Could you take out the 'noprint' option in the PROC PLS calls, and then share _some_ of the output?  Frankly, I am a lousy macro programmer, and I am not really sure what PLS is doing here.  Some output (perhaps sanitized) will help in determining just what is being done and reported.  I know it would make interpretation easier.

Steve Denham

PaigeMiller
Diamond | Level 26

I agree with Steve.

We need you to explain this to us, what you are doing and what you are trying to do, in Plain old English. You know, give us a clear problem statement, and description of the approach you are taking, as if you were writing the abstract to a technical paper. We don't want code, we want understanding.
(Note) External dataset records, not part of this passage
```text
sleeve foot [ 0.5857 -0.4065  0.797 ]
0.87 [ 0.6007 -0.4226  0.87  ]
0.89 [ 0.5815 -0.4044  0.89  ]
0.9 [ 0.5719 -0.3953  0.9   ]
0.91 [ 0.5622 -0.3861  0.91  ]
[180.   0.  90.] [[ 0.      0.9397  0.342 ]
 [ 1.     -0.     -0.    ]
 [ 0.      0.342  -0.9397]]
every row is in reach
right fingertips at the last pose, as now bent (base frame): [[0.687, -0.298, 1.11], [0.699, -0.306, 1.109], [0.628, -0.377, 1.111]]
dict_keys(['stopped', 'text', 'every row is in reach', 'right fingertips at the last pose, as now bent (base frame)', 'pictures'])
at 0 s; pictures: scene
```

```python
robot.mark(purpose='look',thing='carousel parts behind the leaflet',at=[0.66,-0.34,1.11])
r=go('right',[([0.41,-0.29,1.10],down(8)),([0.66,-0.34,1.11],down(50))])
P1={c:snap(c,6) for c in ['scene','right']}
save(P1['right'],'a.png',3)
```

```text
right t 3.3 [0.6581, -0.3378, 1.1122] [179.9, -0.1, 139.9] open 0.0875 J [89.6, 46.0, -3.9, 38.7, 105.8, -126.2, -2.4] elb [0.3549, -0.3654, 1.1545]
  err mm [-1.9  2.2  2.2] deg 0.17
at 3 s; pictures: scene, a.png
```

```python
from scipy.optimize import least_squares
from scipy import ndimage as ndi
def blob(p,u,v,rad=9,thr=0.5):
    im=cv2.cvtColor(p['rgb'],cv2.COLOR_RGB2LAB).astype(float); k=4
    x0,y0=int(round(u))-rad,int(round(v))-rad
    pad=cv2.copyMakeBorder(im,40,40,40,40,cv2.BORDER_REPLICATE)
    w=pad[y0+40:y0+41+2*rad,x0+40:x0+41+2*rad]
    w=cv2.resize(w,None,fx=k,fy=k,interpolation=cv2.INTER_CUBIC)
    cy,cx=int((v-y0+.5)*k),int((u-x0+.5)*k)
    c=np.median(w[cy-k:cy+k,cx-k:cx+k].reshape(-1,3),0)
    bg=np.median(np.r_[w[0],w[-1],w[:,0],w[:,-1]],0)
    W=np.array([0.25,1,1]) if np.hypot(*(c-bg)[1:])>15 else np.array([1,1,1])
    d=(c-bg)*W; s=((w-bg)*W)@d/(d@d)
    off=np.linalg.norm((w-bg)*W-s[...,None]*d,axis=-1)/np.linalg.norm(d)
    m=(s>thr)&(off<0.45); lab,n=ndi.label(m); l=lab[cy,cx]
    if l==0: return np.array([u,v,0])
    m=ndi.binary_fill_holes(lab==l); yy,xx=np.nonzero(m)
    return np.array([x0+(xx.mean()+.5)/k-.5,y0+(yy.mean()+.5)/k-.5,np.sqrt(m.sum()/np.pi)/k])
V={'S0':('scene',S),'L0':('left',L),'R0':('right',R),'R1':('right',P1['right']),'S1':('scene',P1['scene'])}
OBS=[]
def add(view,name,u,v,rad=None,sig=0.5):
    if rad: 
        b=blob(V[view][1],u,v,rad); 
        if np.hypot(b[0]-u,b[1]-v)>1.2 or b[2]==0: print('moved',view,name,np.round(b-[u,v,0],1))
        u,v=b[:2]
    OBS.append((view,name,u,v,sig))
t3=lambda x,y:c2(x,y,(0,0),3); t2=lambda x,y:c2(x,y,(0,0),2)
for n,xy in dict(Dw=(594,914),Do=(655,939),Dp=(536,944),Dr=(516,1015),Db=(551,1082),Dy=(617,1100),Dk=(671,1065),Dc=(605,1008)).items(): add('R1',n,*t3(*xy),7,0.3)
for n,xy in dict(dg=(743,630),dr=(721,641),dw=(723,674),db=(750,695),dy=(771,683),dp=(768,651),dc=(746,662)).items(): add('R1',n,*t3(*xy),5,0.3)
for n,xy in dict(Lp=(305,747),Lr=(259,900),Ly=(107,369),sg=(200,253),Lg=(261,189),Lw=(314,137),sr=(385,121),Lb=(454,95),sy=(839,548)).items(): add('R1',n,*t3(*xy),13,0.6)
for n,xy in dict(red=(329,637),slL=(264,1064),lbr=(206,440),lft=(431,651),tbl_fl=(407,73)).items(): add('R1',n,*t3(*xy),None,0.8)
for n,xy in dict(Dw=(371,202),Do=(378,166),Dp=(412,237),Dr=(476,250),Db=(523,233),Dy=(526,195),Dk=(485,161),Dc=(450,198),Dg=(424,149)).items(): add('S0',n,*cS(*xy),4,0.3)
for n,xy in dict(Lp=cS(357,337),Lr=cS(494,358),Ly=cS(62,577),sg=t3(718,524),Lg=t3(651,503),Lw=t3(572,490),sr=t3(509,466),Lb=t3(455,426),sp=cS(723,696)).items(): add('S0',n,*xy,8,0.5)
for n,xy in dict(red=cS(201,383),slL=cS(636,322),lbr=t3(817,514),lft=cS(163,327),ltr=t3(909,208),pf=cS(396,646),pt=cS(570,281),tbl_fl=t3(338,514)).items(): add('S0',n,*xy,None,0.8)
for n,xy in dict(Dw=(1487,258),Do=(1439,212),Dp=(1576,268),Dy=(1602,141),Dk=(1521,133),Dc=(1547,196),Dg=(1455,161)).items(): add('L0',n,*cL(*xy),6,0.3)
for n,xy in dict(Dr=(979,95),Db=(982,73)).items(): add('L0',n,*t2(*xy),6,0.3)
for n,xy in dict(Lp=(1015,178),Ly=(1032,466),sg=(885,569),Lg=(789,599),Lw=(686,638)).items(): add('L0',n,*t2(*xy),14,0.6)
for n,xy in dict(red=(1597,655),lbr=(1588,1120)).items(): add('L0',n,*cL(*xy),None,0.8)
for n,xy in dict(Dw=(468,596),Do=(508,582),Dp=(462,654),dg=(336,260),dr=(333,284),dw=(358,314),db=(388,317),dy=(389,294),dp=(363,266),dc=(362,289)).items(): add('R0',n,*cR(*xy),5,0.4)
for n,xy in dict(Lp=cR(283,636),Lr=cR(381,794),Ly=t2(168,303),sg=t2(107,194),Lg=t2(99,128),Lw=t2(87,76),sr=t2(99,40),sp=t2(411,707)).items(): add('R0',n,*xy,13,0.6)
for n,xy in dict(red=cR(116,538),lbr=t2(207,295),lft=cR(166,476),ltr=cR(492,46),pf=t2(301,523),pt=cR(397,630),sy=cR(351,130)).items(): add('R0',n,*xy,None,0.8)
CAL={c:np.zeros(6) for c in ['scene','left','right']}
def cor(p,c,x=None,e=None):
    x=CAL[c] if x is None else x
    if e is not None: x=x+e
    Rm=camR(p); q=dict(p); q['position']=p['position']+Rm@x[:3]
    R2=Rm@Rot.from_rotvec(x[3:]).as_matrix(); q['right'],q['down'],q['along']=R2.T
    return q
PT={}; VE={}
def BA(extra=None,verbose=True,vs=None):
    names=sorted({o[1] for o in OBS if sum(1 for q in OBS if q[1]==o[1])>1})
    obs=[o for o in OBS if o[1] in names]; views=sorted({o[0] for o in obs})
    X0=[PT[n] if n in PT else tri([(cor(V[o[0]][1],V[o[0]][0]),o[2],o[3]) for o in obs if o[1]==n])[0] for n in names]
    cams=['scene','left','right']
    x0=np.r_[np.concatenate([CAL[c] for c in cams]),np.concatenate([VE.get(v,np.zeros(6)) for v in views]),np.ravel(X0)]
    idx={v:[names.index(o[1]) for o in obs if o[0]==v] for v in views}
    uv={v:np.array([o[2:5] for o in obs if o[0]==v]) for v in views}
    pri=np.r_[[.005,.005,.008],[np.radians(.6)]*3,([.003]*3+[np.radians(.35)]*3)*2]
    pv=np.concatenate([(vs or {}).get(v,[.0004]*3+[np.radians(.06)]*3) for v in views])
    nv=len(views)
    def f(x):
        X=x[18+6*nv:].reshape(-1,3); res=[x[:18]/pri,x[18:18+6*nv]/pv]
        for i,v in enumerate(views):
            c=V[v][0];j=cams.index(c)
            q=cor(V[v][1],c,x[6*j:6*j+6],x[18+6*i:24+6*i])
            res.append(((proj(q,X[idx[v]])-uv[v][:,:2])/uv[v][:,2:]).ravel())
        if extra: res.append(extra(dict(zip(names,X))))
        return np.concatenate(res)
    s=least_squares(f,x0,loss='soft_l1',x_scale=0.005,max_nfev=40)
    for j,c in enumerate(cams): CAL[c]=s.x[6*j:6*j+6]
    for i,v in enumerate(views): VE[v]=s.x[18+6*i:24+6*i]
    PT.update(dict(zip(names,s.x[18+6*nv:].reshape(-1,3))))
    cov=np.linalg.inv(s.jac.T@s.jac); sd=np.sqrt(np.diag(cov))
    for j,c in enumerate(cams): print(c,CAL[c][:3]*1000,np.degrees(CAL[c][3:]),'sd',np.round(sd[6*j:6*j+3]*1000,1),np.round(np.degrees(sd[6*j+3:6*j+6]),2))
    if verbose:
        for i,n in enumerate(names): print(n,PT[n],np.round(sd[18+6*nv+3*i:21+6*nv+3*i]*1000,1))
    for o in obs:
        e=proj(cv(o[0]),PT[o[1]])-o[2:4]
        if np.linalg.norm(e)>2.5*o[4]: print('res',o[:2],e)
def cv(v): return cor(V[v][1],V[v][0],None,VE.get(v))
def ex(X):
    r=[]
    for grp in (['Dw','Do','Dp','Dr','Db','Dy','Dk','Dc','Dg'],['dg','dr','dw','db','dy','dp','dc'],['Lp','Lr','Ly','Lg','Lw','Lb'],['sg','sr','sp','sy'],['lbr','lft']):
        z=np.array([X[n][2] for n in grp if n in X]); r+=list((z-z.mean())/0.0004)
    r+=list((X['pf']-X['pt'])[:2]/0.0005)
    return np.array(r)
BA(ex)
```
I do see you have two consecutive PROC PLS blocks, and the code in each is slightly different ... but I have no idea why two PROC PLS blocks with slightly different code are used in the analysis, and to tell you the truth, I doubt I would ever approach it that way (but maybe with more understanding, it might make sense). I also don't see any Box-Jenkins, which to my way of thinking, at this point in time, is probably a good thing.

--
Paige Miller
andy_wk
Calcite | Level 5

Hi Paige and Hi Steve,

I will do that but most likely this weekend as it will be assumption this Friday in Europe and I need to deal with another more pressing issue.